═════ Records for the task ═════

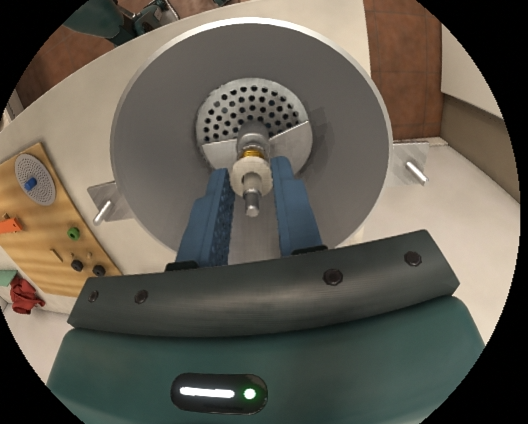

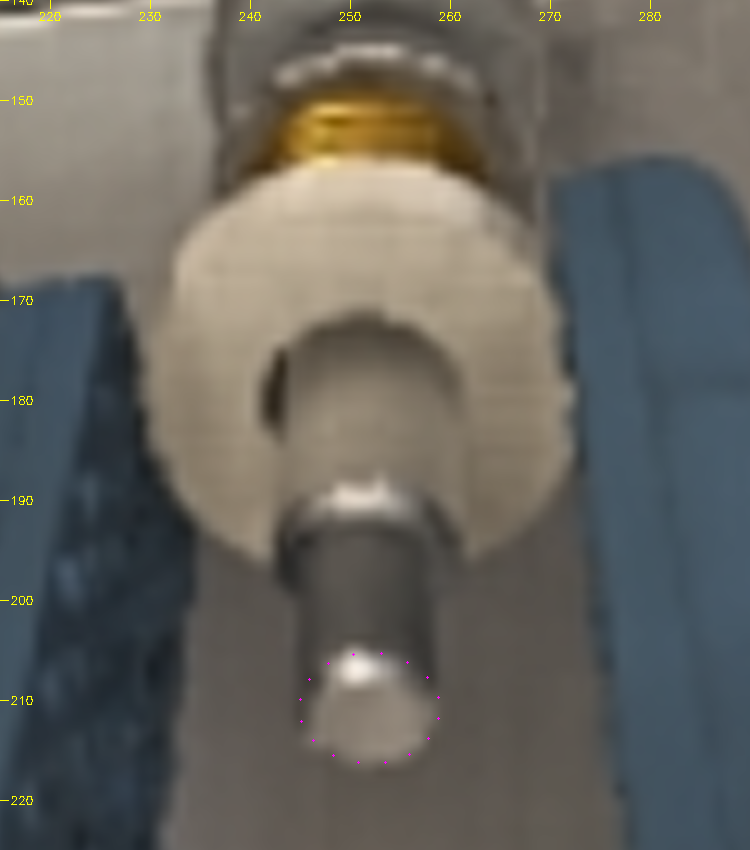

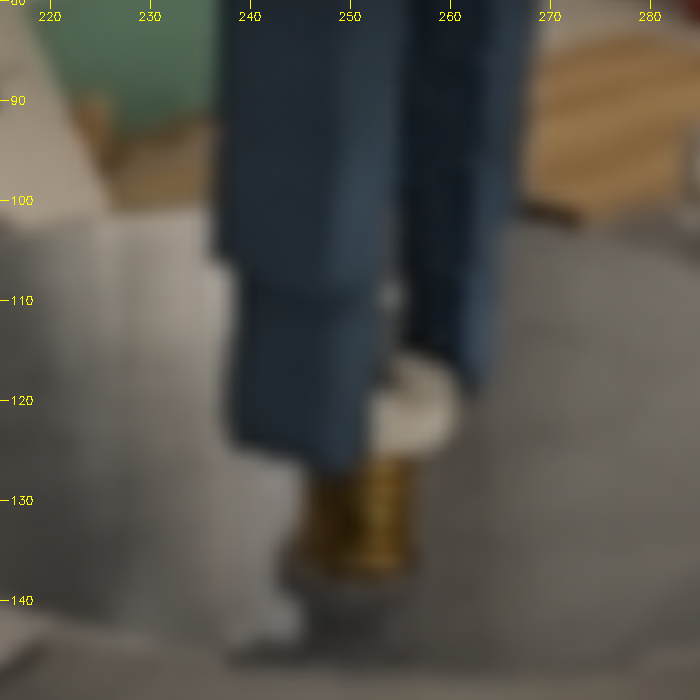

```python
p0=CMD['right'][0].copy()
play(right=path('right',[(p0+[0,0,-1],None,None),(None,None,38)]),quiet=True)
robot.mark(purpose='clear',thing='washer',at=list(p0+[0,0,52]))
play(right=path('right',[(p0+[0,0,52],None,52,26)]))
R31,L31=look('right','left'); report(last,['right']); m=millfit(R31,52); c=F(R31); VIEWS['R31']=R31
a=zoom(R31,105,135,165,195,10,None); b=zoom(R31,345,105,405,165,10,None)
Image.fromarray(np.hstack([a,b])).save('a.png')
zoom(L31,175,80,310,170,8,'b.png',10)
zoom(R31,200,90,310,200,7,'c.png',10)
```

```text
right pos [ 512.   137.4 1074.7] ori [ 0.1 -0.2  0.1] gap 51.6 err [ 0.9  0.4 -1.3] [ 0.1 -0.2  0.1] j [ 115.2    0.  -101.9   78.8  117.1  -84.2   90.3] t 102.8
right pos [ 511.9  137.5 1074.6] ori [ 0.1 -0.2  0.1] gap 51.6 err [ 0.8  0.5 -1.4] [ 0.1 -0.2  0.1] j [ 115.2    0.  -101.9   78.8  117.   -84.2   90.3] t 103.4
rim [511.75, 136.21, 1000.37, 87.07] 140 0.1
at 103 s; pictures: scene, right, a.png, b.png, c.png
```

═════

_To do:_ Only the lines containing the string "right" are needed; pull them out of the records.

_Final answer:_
p0=CMD['right'][0].copy()
play(right=path('right',[(p0+[0,0,-1],None,None),(None,None,38)]),quiet=True)
play(right=path('right',[(p0+[0,0,52],None,52,26)]))
R31,L31=look('right','left'); report(last,['right']); m=millfit(R31,52); c=F(R31); VIEWS['R31']=R31
right pos [ 512.   137.4 1074.7] ori [ 0.1 -0.2  0.1] gap 51.6 err [ 0.9  0.4 -1.3] [ 0.1 -0.2  0.1] j [ 115.2    0.  -101.9   78.8  117.1  -84.2   90.3] t 102.8
right pos [ 511.9  137.5 1074.6] ori [ 0.1 -0.2  0.1] gap 51.6 err [ 0.8  0.5 -1.4] [ 0.1 -0.2  0.1] j [ 115.2    0.  -101.9   78.8  117.   -84.2   90.3] t 103.4
at 103 s; pictures: scene, right, a.png, b.png, c.png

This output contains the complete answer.